Mapping plays a central role in treaty interpretation and implementation. Treaty maps show the territories covered by specific treaties, the boundaries of reserves or treaty settlement lands, and the areas where treaty rights to hunt, fish, trap, and gather remain in effect. These maps are often contested. Colonial governments have historically interpreted treaties narrowly, minimizing Indigenous territories and rights. Indigenous nations have used mapping to demonstrate the full extent of their treaty territories and to assert rights that governments have attempted to extinguish.
One of the most significant challenges is that many treaty negotiations occurred without shared understanding of the maps being used. Oral promises made during treaty negotiations were not always reflected in the written text or the maps.
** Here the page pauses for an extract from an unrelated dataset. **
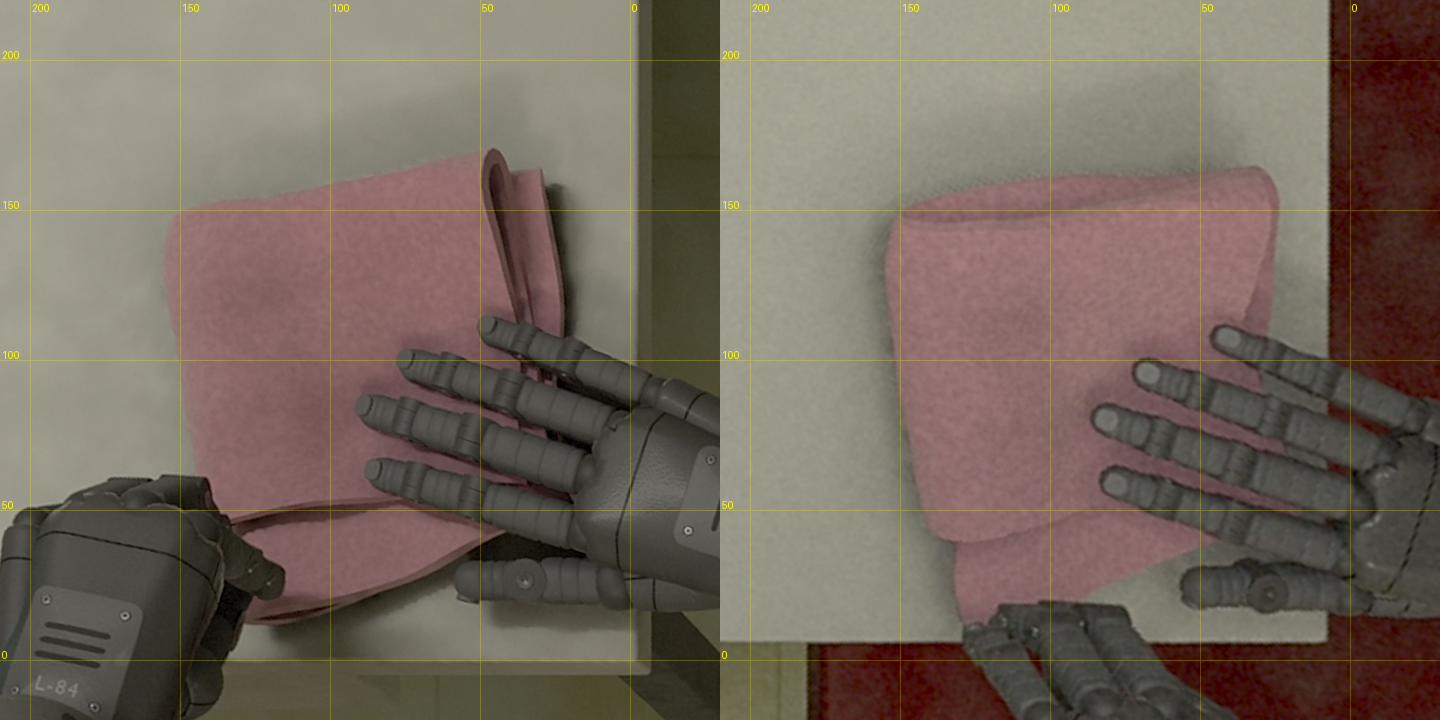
Indigenous signatories, many of whom could not read or write English or French, relied on interpreters and oral assurances. When the written treaty differed from the oral promises, colonial governments enforced the written version. Mapping has become a tool for correcting this injustice — by documenting oral histories, traditional territories, and the intent behind treaty agreements.
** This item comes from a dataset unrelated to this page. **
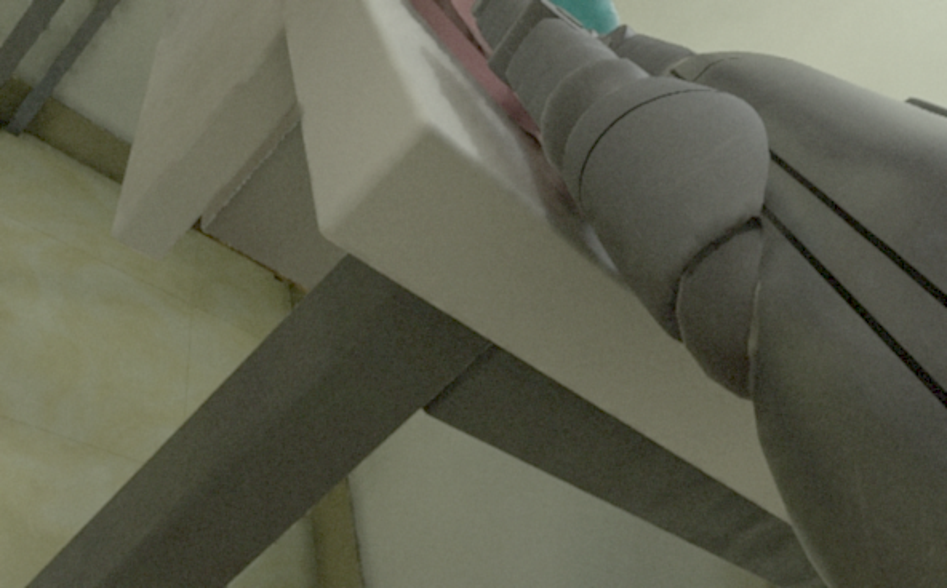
Modern treaties and land claim agreements often include detailed mapping schedules that define boundaries, categories of land ownership, co-management zones, and protected areas. Indigenous negotiators have insisted on control over the mapping process, recognizing that maps can either constrain or protect their rights depending on who draws them.
For non-Indigenous Community Mapping practitioners, treaty context is essential. If you are mapping in treaty territory (which includes most of Canada and the United States), you are mapping in a space governed by legal and ethical obligations to Indigenous peoples. This means:
- Research which treaties or land claim agreements apply to the area you are mapping.
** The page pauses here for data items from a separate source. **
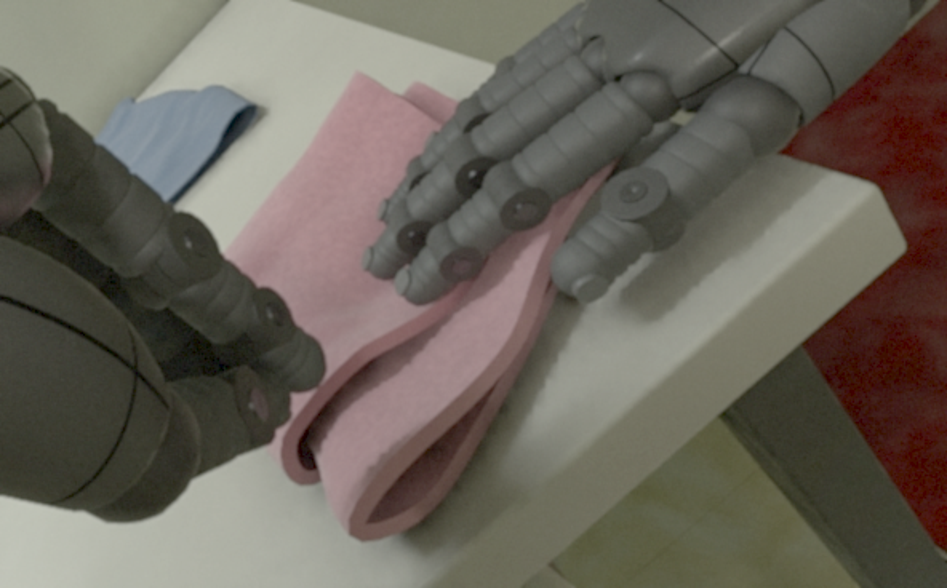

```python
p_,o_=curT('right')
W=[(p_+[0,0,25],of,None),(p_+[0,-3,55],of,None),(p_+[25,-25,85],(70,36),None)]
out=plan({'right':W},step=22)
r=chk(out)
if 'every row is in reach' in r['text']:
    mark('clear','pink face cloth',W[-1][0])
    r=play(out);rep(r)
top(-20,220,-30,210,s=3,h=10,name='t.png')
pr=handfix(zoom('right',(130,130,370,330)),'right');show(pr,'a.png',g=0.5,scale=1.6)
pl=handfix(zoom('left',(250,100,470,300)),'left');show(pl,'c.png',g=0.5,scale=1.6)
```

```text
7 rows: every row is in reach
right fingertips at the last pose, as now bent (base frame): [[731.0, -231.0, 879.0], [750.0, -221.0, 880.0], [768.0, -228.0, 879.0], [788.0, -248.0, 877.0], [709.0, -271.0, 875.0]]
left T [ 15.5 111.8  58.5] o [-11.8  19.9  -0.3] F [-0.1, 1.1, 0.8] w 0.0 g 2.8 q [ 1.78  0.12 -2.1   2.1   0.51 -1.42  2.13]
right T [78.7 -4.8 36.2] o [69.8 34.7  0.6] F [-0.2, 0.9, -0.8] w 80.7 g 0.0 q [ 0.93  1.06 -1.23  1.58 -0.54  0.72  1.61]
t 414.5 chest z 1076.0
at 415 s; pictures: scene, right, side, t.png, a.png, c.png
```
- Recognize that treaties affirm Indigenous rights — they do not grant permission; they recognize pre-existing sovereignty.
- Understand that treaty rights may mean Indigenous peoples have legal authority over lands, waters, and resources that settler governments treat as "public" or "crown" land.
- Do not assume that municipal or provincial boundaries are the only relevant jurisdictions. Indigenous governance structures and treaty territories are legally and ethically relevant, even when they are not visible on standard maps.
If your mapping work intersects with treaty rights — for example, mapping resource development in a treaty territory, or mapping land use in an area where Indigenous harvesting rights apply — you have a legal and ethical responsibility to engage with the relevant Indigenous nation(s) and to respect their jurisdiction.
33.8 Repatriation of Spatial Data
Repatriation is the return of something to its rightful home. In the context of Indigenous data sovereignty, repatriation means returning data about Indigenous peoples, lands, and knowledge to the communities from whom it was extracted.
For over a century, colonial governments, universities, museums, and researchers have collected vast amounts of data about Indigenous peoples — often without consent, and almost always without returning the data or the benefits derived from it. This includes:
- Archaeological survey data showing the locations of ancestral sites
- Linguistic and anthropological records documenting languages, oral histories, and cultural practices
- Photographs, recordings, and film footage of ceremonies, Elders, and daily life
- Biological samples (genetic data, blood samples, skeletal remains)
- Environmental and land use data collected during resource development projects
- Census and health data held by governments
Much of this data sits in distant archives, inaccessible to the communities it is about. Some of it was collected through coercion or deception. Some of it contains sacred or sensitive knowledge that should never have been recorded for public access. All of it was extracted under colonial power dynamics where Indigenous peoples had little ability to refuse or negotiate terms.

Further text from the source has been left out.